I guess what they say is true, once an addict, always an addict. And I, I was addicted to Craig.
"Jacky. I need to talk to you," I sighed, still not meeting his gaze.
"What is it?" He asked, suddenly concerned. Which added to my guilt. He shouldn't care about me. I suck as a person. Truly.
"I feel so guilty, scared, and stuck," I spoke, barely above a whisper.

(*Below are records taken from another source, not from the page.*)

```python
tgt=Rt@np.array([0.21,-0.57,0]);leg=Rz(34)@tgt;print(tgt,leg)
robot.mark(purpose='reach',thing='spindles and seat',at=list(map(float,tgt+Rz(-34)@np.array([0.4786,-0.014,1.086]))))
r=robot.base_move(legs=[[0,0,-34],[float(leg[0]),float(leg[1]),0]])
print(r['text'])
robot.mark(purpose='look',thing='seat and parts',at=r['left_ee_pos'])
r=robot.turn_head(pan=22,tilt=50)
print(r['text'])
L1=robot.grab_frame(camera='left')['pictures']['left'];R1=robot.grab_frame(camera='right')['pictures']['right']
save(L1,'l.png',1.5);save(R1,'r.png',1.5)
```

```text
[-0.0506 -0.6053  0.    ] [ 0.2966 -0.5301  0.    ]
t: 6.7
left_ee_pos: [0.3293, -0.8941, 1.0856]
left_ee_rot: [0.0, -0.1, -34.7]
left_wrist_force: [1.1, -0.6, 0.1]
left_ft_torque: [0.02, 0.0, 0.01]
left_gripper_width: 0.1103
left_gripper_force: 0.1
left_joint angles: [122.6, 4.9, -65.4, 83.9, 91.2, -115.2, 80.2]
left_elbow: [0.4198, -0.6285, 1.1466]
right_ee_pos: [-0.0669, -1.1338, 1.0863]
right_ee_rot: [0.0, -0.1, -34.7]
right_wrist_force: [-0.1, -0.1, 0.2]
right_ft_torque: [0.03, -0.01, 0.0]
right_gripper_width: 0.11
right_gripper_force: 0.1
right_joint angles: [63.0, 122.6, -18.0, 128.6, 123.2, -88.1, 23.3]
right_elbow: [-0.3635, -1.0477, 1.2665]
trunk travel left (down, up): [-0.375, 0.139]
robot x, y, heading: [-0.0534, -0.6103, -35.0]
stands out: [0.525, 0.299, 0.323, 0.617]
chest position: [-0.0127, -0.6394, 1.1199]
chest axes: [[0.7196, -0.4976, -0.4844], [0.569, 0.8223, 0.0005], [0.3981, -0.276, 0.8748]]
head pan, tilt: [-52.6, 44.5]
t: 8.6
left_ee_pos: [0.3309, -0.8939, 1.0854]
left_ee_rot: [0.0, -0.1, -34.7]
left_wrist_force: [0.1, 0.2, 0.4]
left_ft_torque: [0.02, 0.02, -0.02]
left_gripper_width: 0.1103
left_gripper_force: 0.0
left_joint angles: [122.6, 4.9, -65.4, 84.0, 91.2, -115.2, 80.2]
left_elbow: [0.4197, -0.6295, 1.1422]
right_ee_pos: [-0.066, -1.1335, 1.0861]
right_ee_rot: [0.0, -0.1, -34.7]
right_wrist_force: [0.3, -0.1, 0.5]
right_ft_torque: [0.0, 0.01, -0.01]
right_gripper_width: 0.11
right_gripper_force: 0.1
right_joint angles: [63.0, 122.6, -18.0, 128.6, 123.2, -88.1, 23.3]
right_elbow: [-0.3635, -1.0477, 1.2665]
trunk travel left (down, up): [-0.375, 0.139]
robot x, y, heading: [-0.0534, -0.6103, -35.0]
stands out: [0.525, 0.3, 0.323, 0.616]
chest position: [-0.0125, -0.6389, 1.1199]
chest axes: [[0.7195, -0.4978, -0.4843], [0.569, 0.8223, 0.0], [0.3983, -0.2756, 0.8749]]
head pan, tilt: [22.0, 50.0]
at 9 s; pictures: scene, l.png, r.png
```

"Why?" It was a simple question, but it broke me. The floodgates broke and I stood.
"Where is Ronnie?" I asked
"The bus but-" I didn't let him finish, I ran to the bus. I banged on the door, and after thirty seconds of no answer I pulled the door open and stomped in. I heard the shower going, but I didn't care. I walked to the bathroom and opened the door. I walked to the shower and pulled Ronnie out.
"What the fuck?" A very confused, naked, and wet Ronnie asked. He smiled a bit when he saw it was me, but it faded.
"What's wrong?" He asked, pulling a towel around himself. Usually I'd ask he didn't, usually I wouldn't even be able to talk I'd be so crazed with his body, but not now. Now was very different.
"I'm cheating on you," I sobbed. Ronnie stopped breathing.
"What?" He asked, looking genuinely confused.
"I'm cheating on you," I repeated.
"Carter-" he started, I stopped him.
"Look, I know I'm disgusting, and I treat you horribly, and I don't deserve you. I've done so much to hurt you, and you always forgive me. You always take me back, and everything you've ever done plays in my head whenever I'm with him. I feel so guilty, so gross. But I can't stop! And I can't understand it, because I really do love you. I am in love with you, and that will never stop, that will never go away. You were my first, and my everything. But I can't trust myself, I can't stop. It's like the oxy all over again, it's the rush. The wrongness of it all just attracts and excites more than you'll ever know, and as much as it hurts me to say this, I think I love him," I rushed. Ronnie stood there, taking it all in, taking me in. He turned and cut the shower off. He turned back to me and said
"Who?" And instead of being angry, he looked sad. He looked sad and genuinely curious.
"I can't say," I spoke. He nodded, not pushing. I felt like he himself was afraid of the answer.
"Is this why you broke down in the restaurant?" He asked again. I just nodded, my body shaking so bad I couldn't do anything else. He took notice and stepped closer to me. I shook my head at him.
"Ronnie, no," I said backing away from him.
"Just come here," he said, reaching out for me. I didn't go towards him, but I stopped trying to run away.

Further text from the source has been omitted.